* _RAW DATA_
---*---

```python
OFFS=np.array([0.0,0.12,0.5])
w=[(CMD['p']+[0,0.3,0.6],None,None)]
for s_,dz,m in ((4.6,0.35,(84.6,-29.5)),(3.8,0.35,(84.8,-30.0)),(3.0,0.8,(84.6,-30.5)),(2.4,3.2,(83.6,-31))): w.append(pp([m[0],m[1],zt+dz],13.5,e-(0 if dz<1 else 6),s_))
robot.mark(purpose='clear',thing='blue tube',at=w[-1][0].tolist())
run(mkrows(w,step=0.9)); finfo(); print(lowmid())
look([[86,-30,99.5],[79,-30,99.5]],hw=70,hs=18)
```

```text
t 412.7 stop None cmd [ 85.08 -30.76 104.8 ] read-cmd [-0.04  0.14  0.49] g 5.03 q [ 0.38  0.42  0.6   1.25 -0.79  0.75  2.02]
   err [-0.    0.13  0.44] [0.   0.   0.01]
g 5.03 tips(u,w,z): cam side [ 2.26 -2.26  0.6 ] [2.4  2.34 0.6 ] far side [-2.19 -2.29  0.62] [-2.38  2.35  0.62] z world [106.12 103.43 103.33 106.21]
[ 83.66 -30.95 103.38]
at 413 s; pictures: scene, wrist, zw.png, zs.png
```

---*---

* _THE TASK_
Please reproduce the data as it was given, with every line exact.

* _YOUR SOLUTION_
```python
OFFS=np.array([0.0,0.12,0.5])
w=[(CMD['p']+[0,0.3,0.6],None,None)]
for s_,dz,m in ((4.6,0.35,(84.6,-29.5)),(3.8,0.35,(84.8,-30.0)),(3.0,0.8,(84.6,-30.5)),(2.4,3.2,(83.6,-31))): w.append(pp([m[0],m[1],zt+dz],13.5,e-(0 if dz<1 else 6),s_))
robot.mark(purpose='clear',thing='blue tube',at=w[-1][0].tolist())
run(mkrows(w,step=0.9)); finfo(); print(lowmid())
look([[86,-30,99.5],[79,-30,99.5]],hw=70,hs=18)
```

```text
t 412.7 stop None cmd [ 85.08 -30.76 104.8 ] read-cmd [-0.04  0.14  0.49] g 5.03 q [ 0.38  0.42  0.6   1.25 -0.79  0.75  2.02]
   err [-0.    0.13  0.44] [0.   0.   0.01]
g 5.03 tips(u,w,z): cam side [ 2.26 -2.26  0.6 ] [2.4  2.34 0.6 ] far side [-2.19 -2.29  0.62] [-2.38  2.35  0.62] z world [106.12 103.43 103.33 106.21]
[ 83.66 -30.95 103.38]
at 413 s; pictures: scene, wrist, zw.png, zs.png
```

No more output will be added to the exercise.